Tag Archive: Google Apps

Sender’s email says it’s from/via my email address! – Google Apps / Gmail

I have many “Google Apps” accounts on domains.

Lets say one of these domains is “mydomain.com” for example…

There are regular gmail users under the same “Google Apps” account

For a long time I have used the “Google Groups” feature to have a group email address.

What’s  Google Apps Group?
If you don’t know (and let’s face it you probably do if you’re hear reading this) this is a feature which allows people to receive an email sent to a “Group” email address in their own inboxes.

e.g. Any email sent to the Google Apps Group email “appsgroup@mydomain.com” would go to the inboxes of three google accounts: alan@mydomain.com, ben@mydomain.com and carl@mydomain.com

In this scenario a “Google Group” is essentially just an alias address.

Recently (within the last few months) I have noticed that a few emails that have been sent to the appsgroup@mydomain.com group email address successfully arrive in the group members’ inboxes but with a From: header that looks like this:

From: ‘Someones name’ via AppsGroup [mailto:AppsGroup@YourDomain.com]
Reply-to: Real Sender <RealSender@AnotherDomain.com>

In other words, Google Apps/Gmail is making the email look like it’s coming from the appsgroup@mydomain email (i.e. myself!)

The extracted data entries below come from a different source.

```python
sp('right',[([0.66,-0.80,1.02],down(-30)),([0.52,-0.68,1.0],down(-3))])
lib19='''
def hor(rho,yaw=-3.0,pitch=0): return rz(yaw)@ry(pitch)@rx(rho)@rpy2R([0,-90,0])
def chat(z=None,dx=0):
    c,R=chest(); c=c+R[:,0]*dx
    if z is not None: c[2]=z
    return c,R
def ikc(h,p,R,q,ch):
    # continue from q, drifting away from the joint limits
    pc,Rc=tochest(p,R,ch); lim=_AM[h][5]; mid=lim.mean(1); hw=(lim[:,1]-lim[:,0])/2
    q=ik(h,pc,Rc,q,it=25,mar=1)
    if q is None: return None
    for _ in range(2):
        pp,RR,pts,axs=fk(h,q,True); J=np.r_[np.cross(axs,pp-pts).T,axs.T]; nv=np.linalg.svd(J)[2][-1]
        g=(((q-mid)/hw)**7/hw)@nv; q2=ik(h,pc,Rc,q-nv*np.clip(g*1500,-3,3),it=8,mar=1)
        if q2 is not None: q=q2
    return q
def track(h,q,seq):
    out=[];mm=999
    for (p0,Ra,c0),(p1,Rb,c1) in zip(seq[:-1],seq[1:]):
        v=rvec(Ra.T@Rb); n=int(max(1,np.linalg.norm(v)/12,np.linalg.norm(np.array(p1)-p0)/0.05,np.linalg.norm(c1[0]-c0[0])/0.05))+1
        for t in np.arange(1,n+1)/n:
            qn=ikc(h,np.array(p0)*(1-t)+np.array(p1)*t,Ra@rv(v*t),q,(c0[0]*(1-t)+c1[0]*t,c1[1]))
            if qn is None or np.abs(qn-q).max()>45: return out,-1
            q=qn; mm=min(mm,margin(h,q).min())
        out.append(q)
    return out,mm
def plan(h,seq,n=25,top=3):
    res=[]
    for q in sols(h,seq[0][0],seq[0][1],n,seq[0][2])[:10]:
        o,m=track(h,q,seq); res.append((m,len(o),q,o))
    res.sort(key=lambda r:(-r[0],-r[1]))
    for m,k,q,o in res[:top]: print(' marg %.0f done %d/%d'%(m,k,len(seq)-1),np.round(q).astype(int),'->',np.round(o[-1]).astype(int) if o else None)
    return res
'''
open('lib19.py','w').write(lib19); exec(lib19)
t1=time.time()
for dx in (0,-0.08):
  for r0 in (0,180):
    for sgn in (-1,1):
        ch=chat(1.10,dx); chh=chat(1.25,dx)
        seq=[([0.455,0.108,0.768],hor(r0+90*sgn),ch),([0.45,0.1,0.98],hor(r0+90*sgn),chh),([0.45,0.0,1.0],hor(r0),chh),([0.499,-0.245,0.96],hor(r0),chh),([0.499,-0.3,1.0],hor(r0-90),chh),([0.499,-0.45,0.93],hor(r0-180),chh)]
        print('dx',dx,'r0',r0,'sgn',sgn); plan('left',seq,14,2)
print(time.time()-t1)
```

In certain versions of outlook you cant actually visually see the senders real email address and on iPhone this may cause the actual name of the sender to show up with your own name, since iPhone Mail pulls the name from it’s address book rather than from the email headers.

Originally I thought that the senders real email address was lost forever but it is actually in the headers.
You should be able to just hit reply and it will reply to the persons email

The problem arose for me because someone forwarded the email to me, thus stripping the original headers and therefore unable to see the original sender’s email address.

Why does this happen?
It turns out that Yahoo and AOL made changes to require mail providers that support the DMARC standard to reject all email from @yahoo.com accounts unless the mail actually originated at AOL and Yahoo’s servers. (Other providers have followed suit.)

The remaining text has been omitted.